McCardell and Smith – nicknamed “Thunder and Lightning” – were a historically powerful duo at the receiver. In fact, McCardell could make his own HoPDGP case. But that makes it all the more impressive that Smith has remained so hyper-productive in front of another Pro Bowl level target. As Doug Drinen of Pro-Football-Reference cleverly pointed out, soccer receivers are teammates … but they are also competitors, competing for the attention of the quarterback in addition to fighting the defenders. So it’s telling that Smith never finished behind McCardell in TRY (either in total or per game) in one of their six seasons together. This is also a big reason why Smith finished fourth among players who started their careers in 1950 or later – behind only Rice, Harrison and Owens – based on their TRY face to face against their teammates during their career (after adjustment for the effects of aging). At its peak, Smith was a receiving machine, easily the most important part of a Jaguars team that won the seventh games of the 1996 NFL in retirement from Smith after the 2005 season. (In fact, Smith remains to date the leader of the Jags des Jags franchise.)

For all of his success as a player, Smith has fought more than his share of battles with personal demons over the years. At the end of his career, he was suspended under the NFL addiction policy; after his retirement, he went through even more cycles of rehabilitation, sobriety and relapse, even going as far as serving a prison sentence in 2013. Opening to Gene Frenette of Jacksonville.com in 2016, Smith admitted that its fight against drug addiction is a constant obstacle.

″[Being sober] is not a victory because it is a lifelong battle, “Smith told Frenette. “I am human. I am having difficulties. Help me to hold myself accountable. I am afraid like hell. Now the real work begins.”

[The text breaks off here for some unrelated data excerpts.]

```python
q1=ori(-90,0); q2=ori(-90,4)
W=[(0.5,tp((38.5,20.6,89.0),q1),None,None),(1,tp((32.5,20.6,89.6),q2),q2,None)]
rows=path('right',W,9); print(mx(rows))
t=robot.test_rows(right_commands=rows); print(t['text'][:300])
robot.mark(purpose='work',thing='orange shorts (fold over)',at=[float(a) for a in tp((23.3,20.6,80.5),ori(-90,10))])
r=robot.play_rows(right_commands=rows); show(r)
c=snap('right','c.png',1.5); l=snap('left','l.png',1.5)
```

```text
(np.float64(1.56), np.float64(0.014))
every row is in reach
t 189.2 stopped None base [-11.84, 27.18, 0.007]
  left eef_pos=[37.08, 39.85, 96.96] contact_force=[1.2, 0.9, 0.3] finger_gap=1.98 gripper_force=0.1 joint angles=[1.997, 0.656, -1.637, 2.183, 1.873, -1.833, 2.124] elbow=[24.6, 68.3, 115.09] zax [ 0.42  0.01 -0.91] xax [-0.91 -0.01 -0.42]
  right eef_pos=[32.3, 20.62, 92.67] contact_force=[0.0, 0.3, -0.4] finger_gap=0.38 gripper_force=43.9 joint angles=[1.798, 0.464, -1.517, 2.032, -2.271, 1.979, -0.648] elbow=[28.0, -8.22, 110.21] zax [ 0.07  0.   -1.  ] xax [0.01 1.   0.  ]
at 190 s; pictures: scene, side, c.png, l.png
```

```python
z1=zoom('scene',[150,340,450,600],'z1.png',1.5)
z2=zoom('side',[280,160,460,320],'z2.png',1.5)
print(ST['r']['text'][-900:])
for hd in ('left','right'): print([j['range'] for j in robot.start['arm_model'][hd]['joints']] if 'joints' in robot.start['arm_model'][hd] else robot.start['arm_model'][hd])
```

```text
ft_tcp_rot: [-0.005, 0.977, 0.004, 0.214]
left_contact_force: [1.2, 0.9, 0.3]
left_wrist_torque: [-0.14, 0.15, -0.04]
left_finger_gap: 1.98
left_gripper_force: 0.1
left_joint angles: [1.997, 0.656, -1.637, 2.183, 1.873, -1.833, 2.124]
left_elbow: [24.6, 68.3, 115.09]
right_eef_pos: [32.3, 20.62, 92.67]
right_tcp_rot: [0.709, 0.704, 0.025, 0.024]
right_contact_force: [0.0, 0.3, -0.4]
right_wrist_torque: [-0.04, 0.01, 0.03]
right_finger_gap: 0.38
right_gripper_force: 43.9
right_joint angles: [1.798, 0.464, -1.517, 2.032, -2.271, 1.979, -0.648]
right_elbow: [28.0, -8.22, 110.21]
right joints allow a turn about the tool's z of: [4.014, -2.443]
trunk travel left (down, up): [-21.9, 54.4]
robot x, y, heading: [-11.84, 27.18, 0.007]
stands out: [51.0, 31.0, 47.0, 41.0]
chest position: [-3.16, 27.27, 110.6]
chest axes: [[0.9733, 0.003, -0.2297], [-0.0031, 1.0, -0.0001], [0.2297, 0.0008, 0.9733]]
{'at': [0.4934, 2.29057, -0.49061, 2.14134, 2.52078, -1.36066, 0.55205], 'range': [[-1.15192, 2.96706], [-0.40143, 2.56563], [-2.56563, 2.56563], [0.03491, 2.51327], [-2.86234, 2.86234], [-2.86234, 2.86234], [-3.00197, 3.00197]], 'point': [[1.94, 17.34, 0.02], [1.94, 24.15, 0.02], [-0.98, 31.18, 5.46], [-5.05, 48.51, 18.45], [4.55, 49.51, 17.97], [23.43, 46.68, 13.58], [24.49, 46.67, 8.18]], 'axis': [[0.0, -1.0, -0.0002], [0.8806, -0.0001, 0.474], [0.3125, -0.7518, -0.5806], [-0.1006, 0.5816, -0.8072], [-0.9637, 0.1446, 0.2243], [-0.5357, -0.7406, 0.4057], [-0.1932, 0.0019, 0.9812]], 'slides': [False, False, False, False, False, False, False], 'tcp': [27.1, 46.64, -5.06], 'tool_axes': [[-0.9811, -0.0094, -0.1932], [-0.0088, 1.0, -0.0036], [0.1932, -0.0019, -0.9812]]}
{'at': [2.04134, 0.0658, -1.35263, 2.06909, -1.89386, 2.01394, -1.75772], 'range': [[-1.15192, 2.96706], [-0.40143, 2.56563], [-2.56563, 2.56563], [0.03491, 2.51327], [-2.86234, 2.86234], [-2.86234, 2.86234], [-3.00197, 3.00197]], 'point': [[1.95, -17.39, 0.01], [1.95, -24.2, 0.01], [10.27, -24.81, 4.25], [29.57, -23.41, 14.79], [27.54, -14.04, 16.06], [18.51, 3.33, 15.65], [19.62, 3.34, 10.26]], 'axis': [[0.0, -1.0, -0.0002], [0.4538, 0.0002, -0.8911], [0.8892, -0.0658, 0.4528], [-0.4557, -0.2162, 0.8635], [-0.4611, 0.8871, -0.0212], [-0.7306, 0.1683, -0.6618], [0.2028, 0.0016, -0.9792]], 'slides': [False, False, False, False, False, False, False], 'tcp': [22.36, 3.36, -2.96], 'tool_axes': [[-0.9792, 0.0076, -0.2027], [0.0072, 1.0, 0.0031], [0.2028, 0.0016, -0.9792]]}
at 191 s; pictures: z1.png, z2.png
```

Smith was inducted into the Jaguars’ ring of honor – known as Jaguar Pride – in 2016, and participated in various team events over the years that followed. The next step for Smith could be Canton, although he seems to have been swept by the wave of modern seers who have inflated the statistical requirements for entry into the Hall of Fame.

According to measures adjusted at the time such as TRY and AV, Smith is part of the conversation of the big receivers of all time. And if nothing else, the Hall of Pretty Damn Good aims to prevent great players like him from falling through the cracks of history.